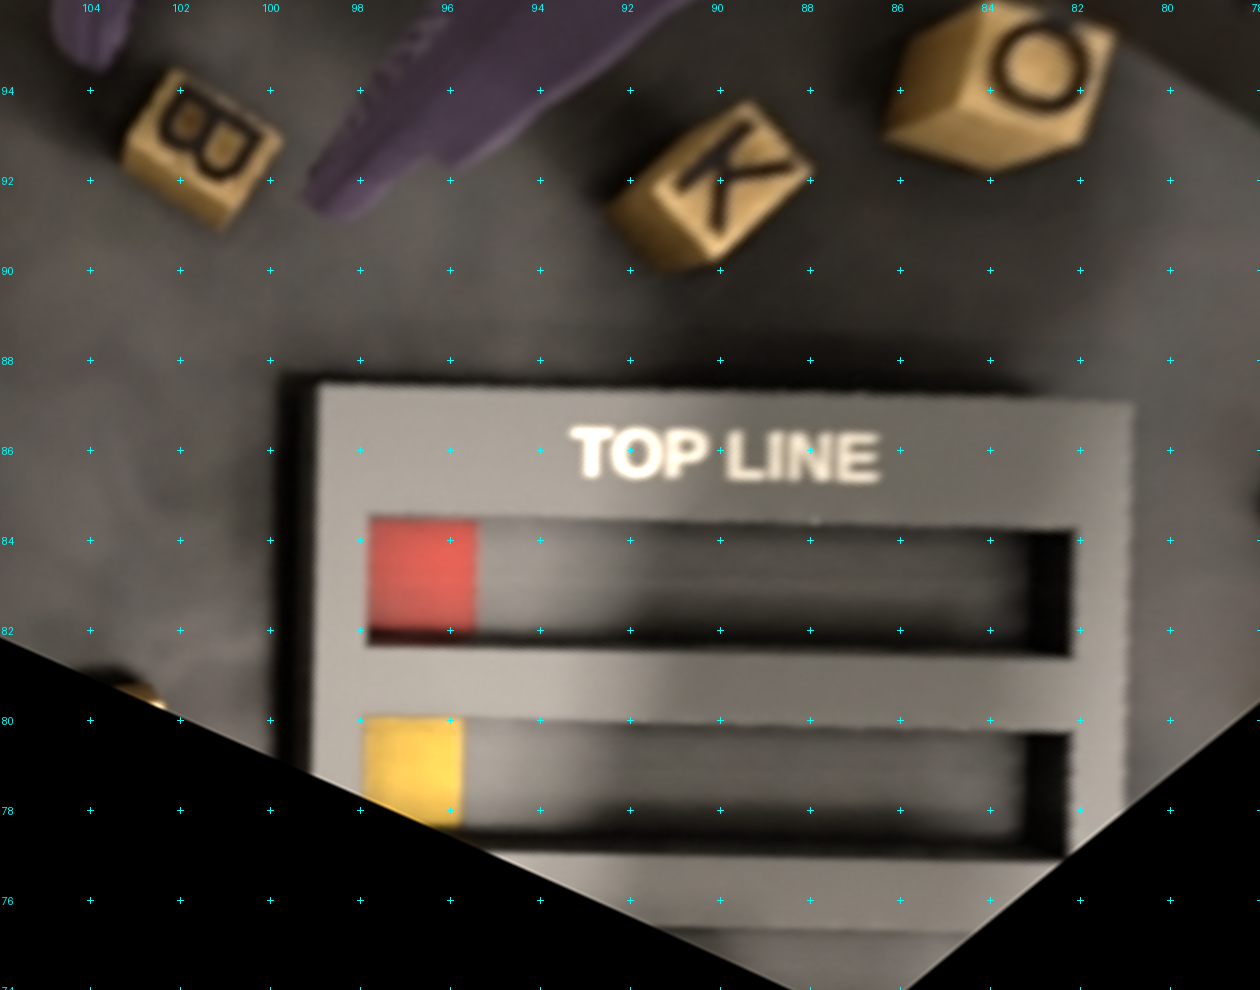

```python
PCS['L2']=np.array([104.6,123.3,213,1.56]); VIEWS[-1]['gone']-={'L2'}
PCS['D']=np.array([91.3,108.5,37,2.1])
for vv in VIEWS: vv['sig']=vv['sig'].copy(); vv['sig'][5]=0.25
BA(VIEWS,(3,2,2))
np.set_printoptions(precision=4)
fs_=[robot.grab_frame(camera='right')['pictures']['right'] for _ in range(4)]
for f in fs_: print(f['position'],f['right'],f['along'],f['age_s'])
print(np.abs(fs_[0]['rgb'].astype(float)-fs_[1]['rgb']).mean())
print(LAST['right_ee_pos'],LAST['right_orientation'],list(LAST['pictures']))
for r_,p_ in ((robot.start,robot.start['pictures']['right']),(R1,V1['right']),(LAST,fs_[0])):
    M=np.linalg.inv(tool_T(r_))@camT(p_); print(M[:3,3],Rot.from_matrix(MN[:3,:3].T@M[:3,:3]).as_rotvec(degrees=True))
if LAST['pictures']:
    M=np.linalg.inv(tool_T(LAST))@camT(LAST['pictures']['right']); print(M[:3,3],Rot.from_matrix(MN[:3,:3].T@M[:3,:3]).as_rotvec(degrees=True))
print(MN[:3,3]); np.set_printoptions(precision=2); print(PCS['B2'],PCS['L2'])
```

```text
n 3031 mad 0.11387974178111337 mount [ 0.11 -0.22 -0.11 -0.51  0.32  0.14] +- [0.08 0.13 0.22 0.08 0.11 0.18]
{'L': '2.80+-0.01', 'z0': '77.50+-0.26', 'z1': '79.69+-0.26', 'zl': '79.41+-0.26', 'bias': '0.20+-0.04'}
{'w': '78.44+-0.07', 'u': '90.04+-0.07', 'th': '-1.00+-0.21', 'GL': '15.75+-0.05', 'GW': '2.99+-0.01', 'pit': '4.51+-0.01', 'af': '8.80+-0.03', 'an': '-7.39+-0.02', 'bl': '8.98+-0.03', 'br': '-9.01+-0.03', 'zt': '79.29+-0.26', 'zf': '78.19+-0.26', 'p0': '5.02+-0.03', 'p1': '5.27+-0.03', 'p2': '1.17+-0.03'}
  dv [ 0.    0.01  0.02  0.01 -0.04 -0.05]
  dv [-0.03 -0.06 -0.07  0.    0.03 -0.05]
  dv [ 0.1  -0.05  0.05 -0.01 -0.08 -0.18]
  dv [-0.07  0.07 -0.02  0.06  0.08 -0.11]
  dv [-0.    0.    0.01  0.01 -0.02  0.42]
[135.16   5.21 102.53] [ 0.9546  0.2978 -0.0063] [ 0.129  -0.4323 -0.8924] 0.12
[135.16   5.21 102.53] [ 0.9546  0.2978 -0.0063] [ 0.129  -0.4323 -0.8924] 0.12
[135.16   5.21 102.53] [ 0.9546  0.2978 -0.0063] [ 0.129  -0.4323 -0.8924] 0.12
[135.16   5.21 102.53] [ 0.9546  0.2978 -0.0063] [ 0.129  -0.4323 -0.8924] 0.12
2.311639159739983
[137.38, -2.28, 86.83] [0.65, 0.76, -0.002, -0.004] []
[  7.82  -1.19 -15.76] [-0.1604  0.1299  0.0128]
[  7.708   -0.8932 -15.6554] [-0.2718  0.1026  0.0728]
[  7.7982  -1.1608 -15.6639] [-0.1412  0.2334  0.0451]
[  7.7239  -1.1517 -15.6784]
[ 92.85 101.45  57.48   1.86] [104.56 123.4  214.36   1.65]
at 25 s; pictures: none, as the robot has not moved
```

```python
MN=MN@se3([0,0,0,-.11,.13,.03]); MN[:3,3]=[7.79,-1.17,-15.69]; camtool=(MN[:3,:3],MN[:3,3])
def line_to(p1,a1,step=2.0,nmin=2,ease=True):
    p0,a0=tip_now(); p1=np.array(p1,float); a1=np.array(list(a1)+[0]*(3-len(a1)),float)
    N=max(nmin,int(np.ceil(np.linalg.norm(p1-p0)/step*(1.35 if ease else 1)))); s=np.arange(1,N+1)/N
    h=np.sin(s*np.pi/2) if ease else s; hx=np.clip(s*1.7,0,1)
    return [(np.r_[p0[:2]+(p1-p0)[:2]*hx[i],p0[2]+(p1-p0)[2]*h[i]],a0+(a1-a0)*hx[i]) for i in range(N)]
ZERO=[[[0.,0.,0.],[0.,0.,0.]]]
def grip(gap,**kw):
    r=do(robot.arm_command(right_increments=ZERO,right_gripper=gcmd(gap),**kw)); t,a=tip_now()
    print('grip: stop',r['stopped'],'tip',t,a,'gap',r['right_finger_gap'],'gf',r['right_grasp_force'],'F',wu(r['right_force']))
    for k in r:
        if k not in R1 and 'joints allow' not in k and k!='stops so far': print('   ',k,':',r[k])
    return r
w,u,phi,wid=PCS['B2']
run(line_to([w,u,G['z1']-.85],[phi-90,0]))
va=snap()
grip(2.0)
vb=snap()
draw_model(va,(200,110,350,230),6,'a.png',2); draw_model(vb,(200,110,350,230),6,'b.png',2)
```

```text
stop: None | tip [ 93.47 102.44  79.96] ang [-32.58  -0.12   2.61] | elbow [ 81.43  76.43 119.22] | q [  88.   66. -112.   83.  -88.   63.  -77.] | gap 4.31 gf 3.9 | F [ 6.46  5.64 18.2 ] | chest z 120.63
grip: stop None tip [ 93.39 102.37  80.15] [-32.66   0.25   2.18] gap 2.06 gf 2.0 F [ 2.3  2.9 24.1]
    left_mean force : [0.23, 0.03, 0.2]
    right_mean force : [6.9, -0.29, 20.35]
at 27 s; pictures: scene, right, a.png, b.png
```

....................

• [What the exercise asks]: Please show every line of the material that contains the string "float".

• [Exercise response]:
print(np.abs(fs_[0]['rgb'].astype(float)-fs_[1]['rgb']).mean())
    p0,a0=tip_now(); p1=np.array(p1,float); a1=np.array(list(a1)+[0]*(3-len(a1)),float)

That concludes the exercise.